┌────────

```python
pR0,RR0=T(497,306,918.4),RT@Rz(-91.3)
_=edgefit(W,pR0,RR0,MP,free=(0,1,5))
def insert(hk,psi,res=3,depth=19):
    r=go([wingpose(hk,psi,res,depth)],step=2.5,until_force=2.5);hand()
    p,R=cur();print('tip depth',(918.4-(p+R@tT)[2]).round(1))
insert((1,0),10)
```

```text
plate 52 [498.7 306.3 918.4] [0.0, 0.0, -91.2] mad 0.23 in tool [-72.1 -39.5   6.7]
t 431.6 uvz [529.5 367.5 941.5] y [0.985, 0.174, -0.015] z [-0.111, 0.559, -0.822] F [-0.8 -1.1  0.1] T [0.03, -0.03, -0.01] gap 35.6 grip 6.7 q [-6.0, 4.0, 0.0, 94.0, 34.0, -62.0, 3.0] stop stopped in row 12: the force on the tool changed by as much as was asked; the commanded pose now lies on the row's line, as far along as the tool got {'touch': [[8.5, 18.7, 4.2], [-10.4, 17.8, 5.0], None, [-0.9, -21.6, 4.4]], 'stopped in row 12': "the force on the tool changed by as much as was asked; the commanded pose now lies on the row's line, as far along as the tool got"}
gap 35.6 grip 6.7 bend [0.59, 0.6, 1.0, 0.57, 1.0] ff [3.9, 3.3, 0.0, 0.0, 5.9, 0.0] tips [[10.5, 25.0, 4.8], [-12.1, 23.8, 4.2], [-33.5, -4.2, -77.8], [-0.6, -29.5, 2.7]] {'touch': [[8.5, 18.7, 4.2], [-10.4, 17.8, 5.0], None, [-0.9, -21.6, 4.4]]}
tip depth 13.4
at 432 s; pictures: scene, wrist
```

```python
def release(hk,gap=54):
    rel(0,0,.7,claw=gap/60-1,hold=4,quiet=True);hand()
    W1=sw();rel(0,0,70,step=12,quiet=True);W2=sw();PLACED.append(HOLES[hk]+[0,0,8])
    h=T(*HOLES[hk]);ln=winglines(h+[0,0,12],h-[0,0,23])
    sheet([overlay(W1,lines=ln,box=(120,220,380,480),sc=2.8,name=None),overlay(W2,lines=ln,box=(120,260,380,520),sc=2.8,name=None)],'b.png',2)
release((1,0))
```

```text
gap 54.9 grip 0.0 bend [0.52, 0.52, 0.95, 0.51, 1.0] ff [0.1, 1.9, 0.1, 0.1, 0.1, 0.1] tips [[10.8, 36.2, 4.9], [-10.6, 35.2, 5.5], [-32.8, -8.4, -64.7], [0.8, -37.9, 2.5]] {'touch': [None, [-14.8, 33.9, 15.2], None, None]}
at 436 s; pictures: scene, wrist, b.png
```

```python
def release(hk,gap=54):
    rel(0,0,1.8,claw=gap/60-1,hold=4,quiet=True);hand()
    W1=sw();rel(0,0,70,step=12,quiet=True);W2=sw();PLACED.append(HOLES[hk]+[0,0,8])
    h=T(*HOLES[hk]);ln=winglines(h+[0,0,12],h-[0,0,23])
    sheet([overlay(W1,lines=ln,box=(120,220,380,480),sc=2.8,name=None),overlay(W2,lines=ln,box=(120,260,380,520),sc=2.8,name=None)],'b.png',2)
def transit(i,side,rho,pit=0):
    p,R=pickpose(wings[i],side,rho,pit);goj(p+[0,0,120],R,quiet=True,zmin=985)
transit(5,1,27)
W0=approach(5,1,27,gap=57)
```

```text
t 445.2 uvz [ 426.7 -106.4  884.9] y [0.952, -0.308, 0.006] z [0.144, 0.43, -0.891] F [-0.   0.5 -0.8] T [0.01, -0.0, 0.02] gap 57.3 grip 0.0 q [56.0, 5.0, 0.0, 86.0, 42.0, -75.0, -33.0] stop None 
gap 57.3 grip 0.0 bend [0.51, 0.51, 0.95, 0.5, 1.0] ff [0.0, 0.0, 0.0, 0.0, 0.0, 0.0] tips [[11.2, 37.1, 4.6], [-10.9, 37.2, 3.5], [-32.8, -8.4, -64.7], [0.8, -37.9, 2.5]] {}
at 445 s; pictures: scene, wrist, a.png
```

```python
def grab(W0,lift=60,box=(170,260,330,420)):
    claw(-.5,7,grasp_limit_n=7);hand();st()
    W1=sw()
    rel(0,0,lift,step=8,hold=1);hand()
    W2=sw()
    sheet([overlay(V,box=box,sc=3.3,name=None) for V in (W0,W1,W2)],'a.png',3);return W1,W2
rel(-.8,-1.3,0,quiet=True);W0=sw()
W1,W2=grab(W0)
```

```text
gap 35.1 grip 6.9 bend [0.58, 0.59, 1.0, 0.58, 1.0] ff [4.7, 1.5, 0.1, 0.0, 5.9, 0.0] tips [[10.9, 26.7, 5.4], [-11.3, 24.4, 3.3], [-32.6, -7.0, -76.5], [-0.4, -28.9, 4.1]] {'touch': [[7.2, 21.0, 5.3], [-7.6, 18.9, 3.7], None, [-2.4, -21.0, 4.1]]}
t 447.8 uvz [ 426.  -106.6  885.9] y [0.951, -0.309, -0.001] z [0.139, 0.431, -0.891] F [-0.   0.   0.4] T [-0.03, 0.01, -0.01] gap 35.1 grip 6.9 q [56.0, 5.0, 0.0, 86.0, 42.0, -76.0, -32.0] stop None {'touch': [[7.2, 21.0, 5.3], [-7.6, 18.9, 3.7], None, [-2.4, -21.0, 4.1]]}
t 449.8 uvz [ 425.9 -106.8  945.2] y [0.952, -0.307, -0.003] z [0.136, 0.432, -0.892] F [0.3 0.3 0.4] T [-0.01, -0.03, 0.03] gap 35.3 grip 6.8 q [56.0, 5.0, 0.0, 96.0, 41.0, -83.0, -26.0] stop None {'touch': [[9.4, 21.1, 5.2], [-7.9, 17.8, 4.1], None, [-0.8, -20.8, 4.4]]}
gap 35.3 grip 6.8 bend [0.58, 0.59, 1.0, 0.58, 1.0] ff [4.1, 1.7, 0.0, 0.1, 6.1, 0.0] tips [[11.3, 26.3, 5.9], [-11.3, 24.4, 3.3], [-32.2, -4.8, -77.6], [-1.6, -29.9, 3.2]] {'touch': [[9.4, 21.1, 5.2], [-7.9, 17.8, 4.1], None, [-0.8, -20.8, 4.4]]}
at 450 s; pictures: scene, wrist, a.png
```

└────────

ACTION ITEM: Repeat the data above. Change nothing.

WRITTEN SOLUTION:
```python
pR0,RR0=T(497,306,918.4),RT@Rz(-91.3)
_=edgefit(W,pR0,RR0,MP,free=(0,1,5))
def insert(hk,psi,res=3,depth=19):
    r=go([wingpose(hk,psi,res,depth)],step=2.5,until_force=2.5);hand()
    p,R=cur();print('tip depth',(918.4-(p+R@tT)[2]).round(1))
insert((1,0),10)
```

```text
plate 52 [498.7 306.3 918.4] [0.0, 0.0, -91.2] mad 0.23 in tool [-72.1 -39.5   6.7]
t 431.6 uvz [529.5 367.5 941.5] y [0.985, 0.174, -0.015] z [-0.111, 0.559, -0.822] F [-0.8 -1.1  0.1] T [0.03, -0.03, -0.01] gap 35.6 grip 6.7 q [-6.0, 4.0, 0.0, 94.0, 34.0, -62.0, 3.0] stop stopped in row 12: the force on the tool changed by as much as was asked; the commanded pose now lies on the row's line, as far along as the tool got {'touch': [[8.5, 18.7, 4.2], [-10.4, 17.8, 5.0], None, [-0.9, -21.6, 4.4]], 'stopped in row 12': "the force on the tool changed by as much as was asked; the commanded pose now lies on the row's line, as far along as the tool got"}
gap 35.6 grip 6.7 bend [0.59, 0.6, 1.0, 0.57, 1.0] ff [3.9, 3.3, 0.0, 0.0, 5.9, 0.0] tips [[10.5, 25.0, 4.8], [-12.1, 23.8, 4.2], [-33.5, -4.2, -77.8], [-0.6, -29.5, 2.7]] {'touch': [[8.5, 18.7, 4.2], [-10.4, 17.8, 5.0], None, [-0.9, -21.6, 4.4]]}
tip depth 13.4
at 432 s; pictures: scene, wrist
```

```python
def release(hk,gap=54):
    rel(0,0,.7,claw=gap/60-1,hold=4,quiet=True);hand()
    W1=sw();rel(0,0,70,step=12,quiet=True);W2=sw();PLACED.append(HOLES[hk]+[0,0,8])
    h=T(*HOLES[hk]);ln=winglines(h+[0,0,12],h-[0,0,23])
    sheet([overlay(W1,lines=ln,box=(120,220,380,480),sc=2.8,name=None),overlay(W2,lines=ln,box=(120,260,380,520),sc=2.8,name=None)],'b.png',2)
release((1,0))
```

```text
gap 54.9 grip 0.0 bend [0.52, 0.52, 0.95, 0.51, 1.0] ff [0.1, 1.9, 0.1, 0.1, 0.1, 0.1] tips [[10.8, 36.2, 4.9], [-10.6, 35.2, 5.5], [-32.8, -8.4, -64.7], [0.8, -37.9, 2.5]] {'touch': [None, [-14.8, 33.9, 15.2], None, None]}
at 436 s; pictures: scene, wrist, b.png
```

```python
def release(hk,gap=54):
    rel(0,0,1.8,claw=gap/60-1,hold=4,quiet=True);hand()
    W1=sw();rel(0,0,70,step=12,quiet=True);W2=sw();PLACED.append(HOLES[hk]+[0,0,8])
    h=T(*HOLES[hk]);ln=winglines(h+[0,0,12],h-[0,0,23])
    sheet([overlay(W1,lines=ln,box=(120,220,380,480),sc=2.8,name=None),overlay(W2,lines=ln,box=(120,260,380,520),sc=2.8,name=None)],'b.png',2)
def transit(i,side,rho,pit=0):
    p,R=pickpose(wings[i],side,rho,pit);goj(p+[0,0,120],R,quiet=True,zmin=985)
transit(5,1,27)
W0=approach(5,1,27,gap=57)
```

```text
t 445.2 uvz [ 426.7 -106.4  884.9] y [0.952, -0.308, 0.006] z [0.144, 0.43, -0.891] F [-0.   0.5 -0.8] T [0.01, -0.0, 0.02] gap 57.3 grip 0.0 q [56.0, 5.0, 0.0, 86.0, 42.0, -75.0, -33.0] stop None 
gap 57.3 grip 0.0 bend [0.51, 0.51, 0.95, 0.5, 1.0] ff [0.0, 0.0, 0.0, 0.0, 0.0, 0.0] tips [[11.2, 37.1, 4.6], [-10.9, 37.2, 3.5], [-32.8, -8.4, -64.7], [0.8, -37.9, 2.5]] {}
at 445 s; pictures: scene, wrist, a.png
```

```python
def grab(W0,lift=60,box=(170,260,330,420)):
    claw(-.5,7,grasp_limit_n=7);hand();st()
    W1=sw()
    rel(0,0,lift,step=8,hold=1);hand()
    W2=sw()
    sheet([overlay(V,box=box,sc=3.3,name=None) for V in (W0,W1,W2)],'a.png',3);return W1,W2
rel(-.8,-1.3,0,quiet=True);W0=sw()
W1,W2=grab(W0)
```

```text
gap 35.1 grip 6.9 bend [0.58, 0.59, 1.0, 0.58, 1.0] ff [4.7, 1.5, 0.1, 0.0, 5.9, 0.0] tips [[10.9, 26.7, 5.4], [-11.3, 24.4, 3.3], [-32.6, -7.0, -76.5], [-0.4, -28.9, 4.1]] {'touch': [[7.2, 21.0, 5.3], [-7.6, 18.9, 3.7], None, [-2.4, -21.0, 4.1]]}
t 447.8 uvz [ 426.  -106.6  885.9] y [0.951, -0.309, -0.001] z [0.139, 0.431, -0.891] F [-0.   0.   0.4] T [-0.03, 0.01, -0.01] gap 35.1 grip 6.9 q [56.0, 5.0, 0.0, 86.0, 42.0, -76.0, -32.0] stop None {'touch': [[7.2, 21.0, 5.3], [-7.6, 18.9, 3.7], None, [-2.4, -21.0, 4.1]]}
t 449.8 uvz [ 425.9 -106.8  945.2] y [0.952, -0.307, -0.003] z [0.136, 0.432, -0.892] F [0.3 0.3 0.4] T [-0.01, -0.03, 0.03] gap 35.3 grip 6.8 q [56.0, 5.0, 0.0, 96.0, 41.0, -83.0, -26.0] stop None {'touch': [[9.4, 21.1, 5.2], [-7.9, 17.8, 4.1], None, [-0.8, -20.8, 4.4]]}
gap 35.3 grip 6.8 bend [0.58, 0.59, 1.0, 0.58, 1.0] ff [4.1, 1.7, 0.0, 0.1, 6.1, 0.0] tips [[11.3, 26.3, 5.9], [-11.3, 24.4, 3.3], [-32.2, -4.8, -77.6], [-1.6, -29.9, 3.2]] {'touch': [[9.4, 21.1, 5.2], [-7.9, 17.8, 4.1], None, [-0.8, -20.8, 4.4]]}
at 450 s; pictures: scene, wrist, a.png
```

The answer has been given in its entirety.